Dalam penelitian ini unsur bahasa juga dimunculkan tetapi tidak dibahas secara keselurahan dan mendalam. Fokus pembahasan hanya bagaimana penggunaan bahasa oleh pengarang, agar cerpen yang ia tulis dapat dipahami olah pembaca dengan mudah.

f. Amanat

Amanat adalah pesan moral yang ingin disampaikan penulis kepada pembaca (Wiyanto, 2004: 25). Pesan yang ingin disampaikan biasanya tidak secara langsung tetapi lewat naskah yang disajikan. Sehingga pembaca menyimpulkan pelajaran moral apa yang diperoleh dari membaca.

Menurut Sudjiman (1988: 57—58) amanat merupakan ajaran moral atau pesan yang ingin disampaikan oleh pengarang dari cerita. Amanat dalam cerita dapat secara eksplisit dan implisit. Eksplisit jika

nasihat, anjuran, larangan, dan sebagainya. Berkenaan dengan gagasan yang mendasari cerita.

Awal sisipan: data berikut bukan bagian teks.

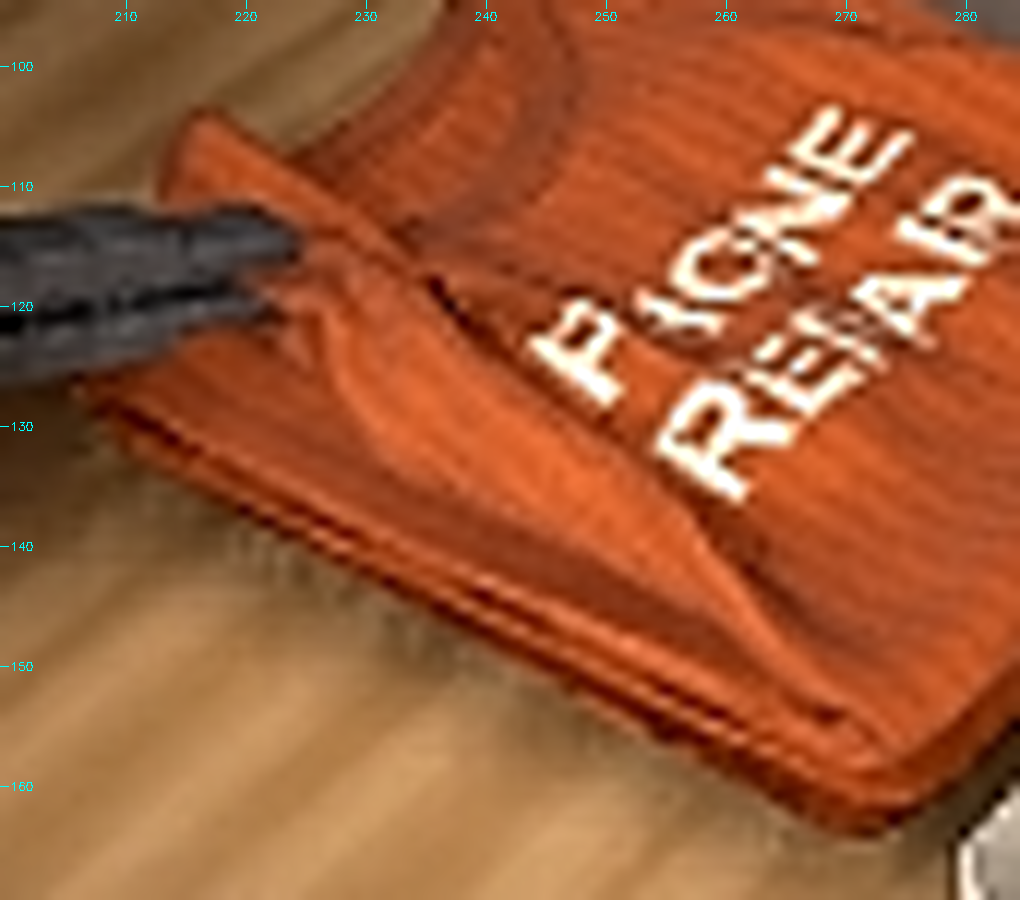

Hal yang dapat petik dari suatu cerita berupa amanat. Cerita dalam cerpen memberikan hikmah yang bisa dijadikan pelajaran berharga dan mengingatkan kepada pembacanya untuk selalu berjalan pada hal yang positif. Sehingga bisa menjadi manusia yang memiliki tujuan hidup dengan mematuhi hal-hal yang dianggap positif dan menjahui kebiasaan negatif. Amanat merupakan suatu pesan yang ingin disampaikan oleh pengarang untuk pembacanya.